Standard Life shares the key pension considerations to bear in mind when leaving a company

 Dean Butler, Managing Director for Retail Direct at Standard Life comments: “For many, a job change marks the start of an exciting new chapter, bringing new opportunities, fresh challenges, and often an increased pay packet. Amid all this change, some considerations like your old pension can get forgotten about, particularly as new employers will likely be automatically enrolling you into a new pension plan.
 
 “While this may seem like a stress-free process, switching jobs several times throughout your working life could leave you with quite a few pension pots to keep track of. With over 3.3 million pension pots, each worth an average of £9,470, estimated to be ‘lost’ in the UK and almost a quarter of UK workers (23%) planning to leave their jobs in 2025, it is really important to stay on top of your retirement savings when moving jobs and ensure you have a clear understanding of the next steps when it comes to your pension.”
 
 Dean Butler outlines the top things you should consider about your pension when leaving a company:

 1. Keep track of your pension savings
 “When changing jobs, it’s easy to focus on the future and forget about the pension pots you’ve left behind. But staying on top of your old pensions is essential to avoid losing track of valuable savings. With multiple job moves over a career, it’s not uncommon to accumulate several pension pots, and managing them can become increasingly complex if they’re scattered across different providers. When you leave a job, your pension doesn’t disappear – it stays invested. However, your own and your employer’s contributions stop, and although your savings may still grow through investment performance, ongoing charges can gradually eat into your pot. That’s why it’s important not to neglect these pensions. Make sure your pension provider has up-to-date contact details, including a personal email address, especially if you’re losing access to your work account. If you’ve had several employers, take the time to check that you know where each pension pot is – and if not, a pension tracing service can help you locate lost plans using your old employers’ details.”

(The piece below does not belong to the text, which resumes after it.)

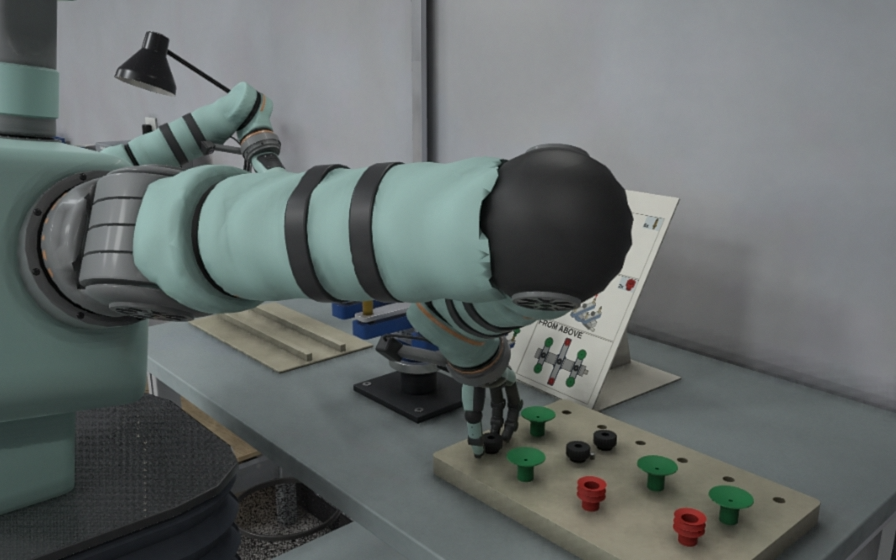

 2. Consider consolidating your pensions
 “Once you’ve tracked down your past pension pots, you may want to consider consolidating them into a single plan. For many, this can be a practical way to reduce admin, simplify management, and help keep better track of retirement progress with everything in one place. In some cases, it could even lower fees – but that’s not guaranteed, so always check the charges associated with each plan. Keep in mind that consolidation isn’t right for everyone. Some older pensions may include valuable benefits that could be lost if you transfer them, so it’s essential to do your research and weigh the pros and cons before making a decision.”

 3. Review your investment choices
 “Pensions are about preparing for your future, so if you’re moving to a new job, take the opportunity to check the investment options in your new plan. Make sure they align with your retirement goals, time horizon and risk appetite. For example, if you’re decades away from retirement, you might want to explore higher-risk funds that offer greater long-term growth potential.”

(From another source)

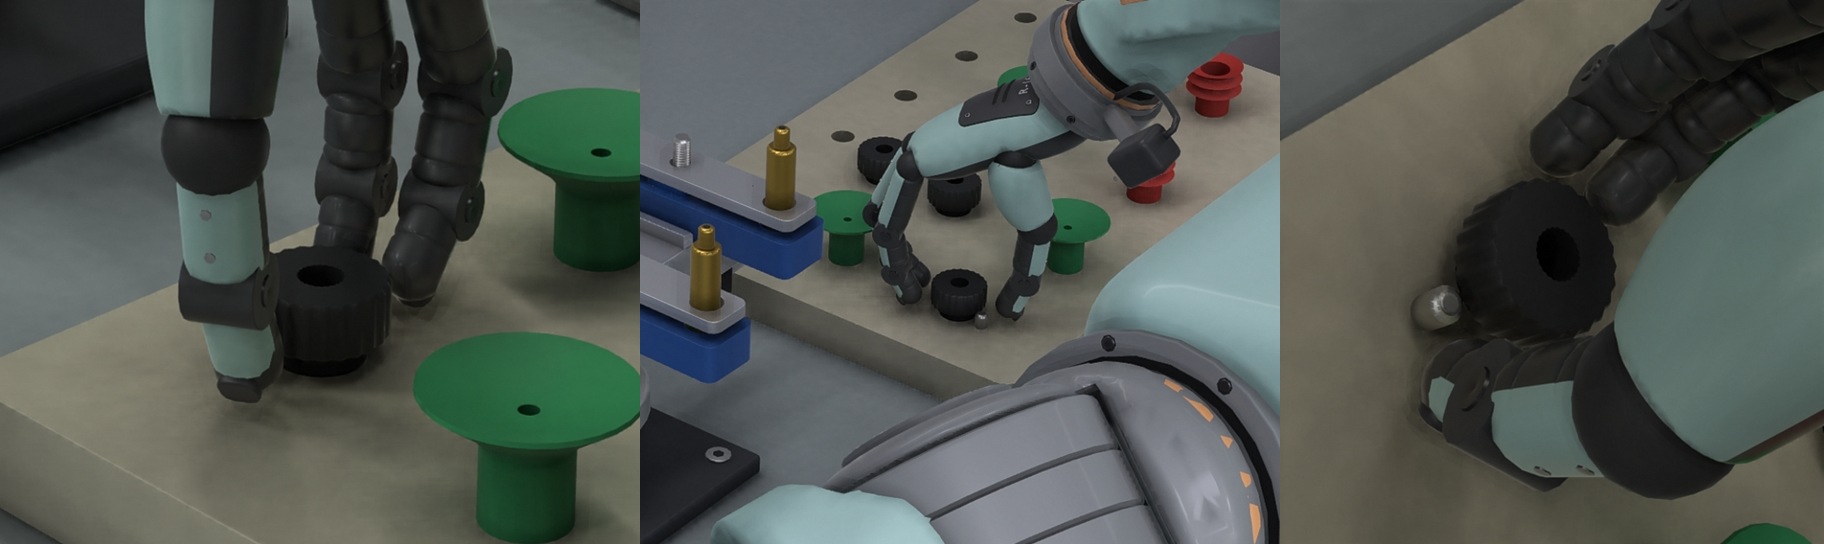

 4. Set saving goals – and maximise your employer contributions
 “A new job is a great opportunity to reset your saving habits. Set clear goals for how much you want to save overall, and how much of that you want to allocate to your pension. Reviewing your monthly expenses can help you identify areas to cut back and boost contributions without a major impact on your lifestyle. Also, check your new employer’s pension scheme carefully – particularly whether they offer contribution matching. Contributing enough to take full advantage of any matching scheme is essentially free money and can significantly boost your retirement savings over time. New joiner bonuses can also be a great way to top up your pension early on.”

 5. Don’t overlook pension saving if you’re not moving into a new job
 “If you’re taking time out or don’t have access to a workplace pension immediately, it’s still important to keep your pension savings going if you can. You might be able to keep contributing to your old plan, though this varies by provider, so it’s worth checking. If that’s not an option, or if your old plan doesn’t meet your current needs, you may want to look into opening a personal pension.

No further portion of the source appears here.